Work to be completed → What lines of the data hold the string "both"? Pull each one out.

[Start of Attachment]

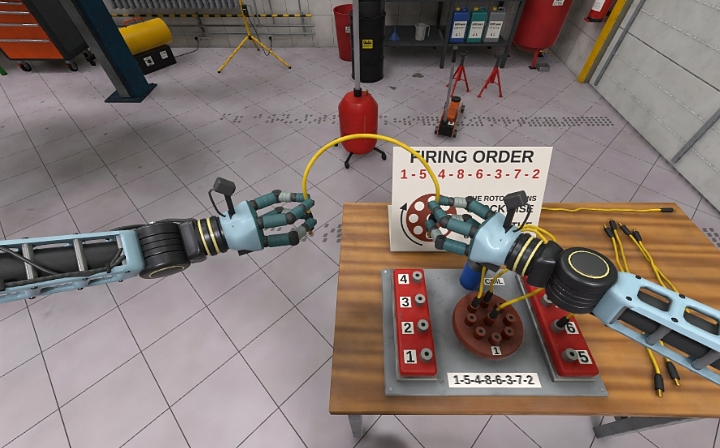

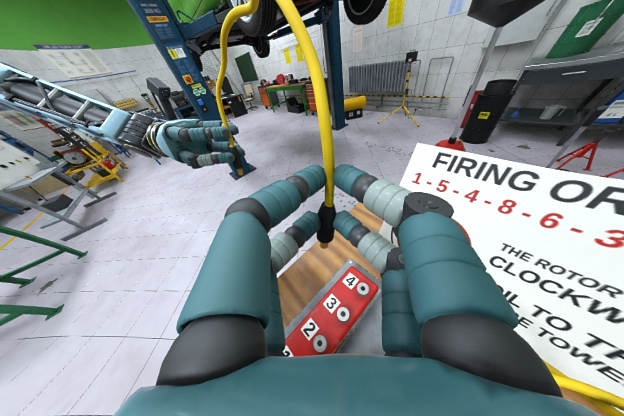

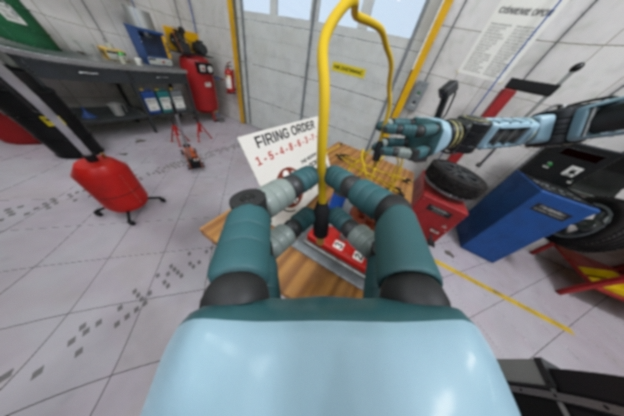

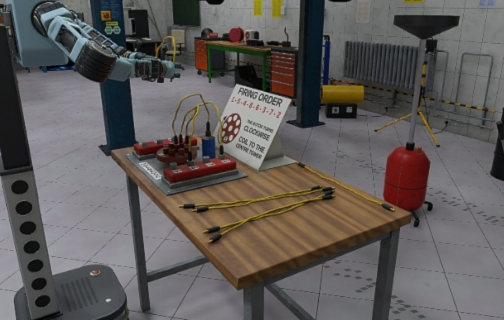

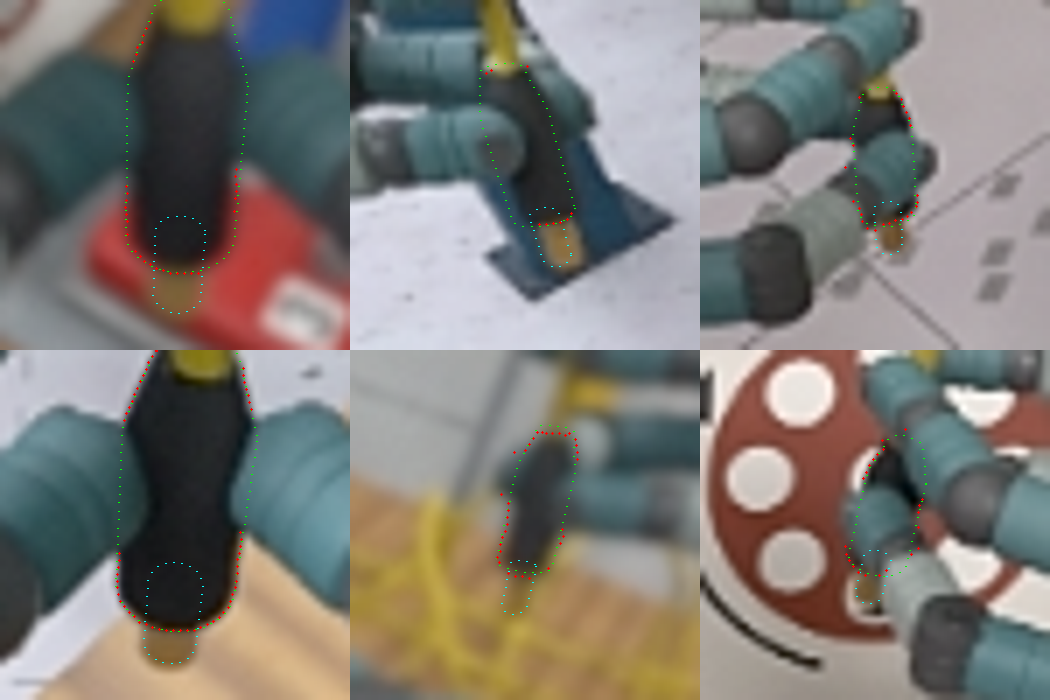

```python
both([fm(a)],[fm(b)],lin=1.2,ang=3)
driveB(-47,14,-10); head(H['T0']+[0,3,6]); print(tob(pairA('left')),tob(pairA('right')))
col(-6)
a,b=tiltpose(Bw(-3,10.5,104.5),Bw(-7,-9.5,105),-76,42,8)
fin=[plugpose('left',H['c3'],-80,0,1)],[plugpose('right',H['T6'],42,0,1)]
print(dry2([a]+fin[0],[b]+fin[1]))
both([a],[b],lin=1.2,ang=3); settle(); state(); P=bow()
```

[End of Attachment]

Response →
both([fm(a)],[fm(b)],lin=1.2,ang=3)
both([a],[b],lin=1.2,ang=3); settle(); state(); P=bow()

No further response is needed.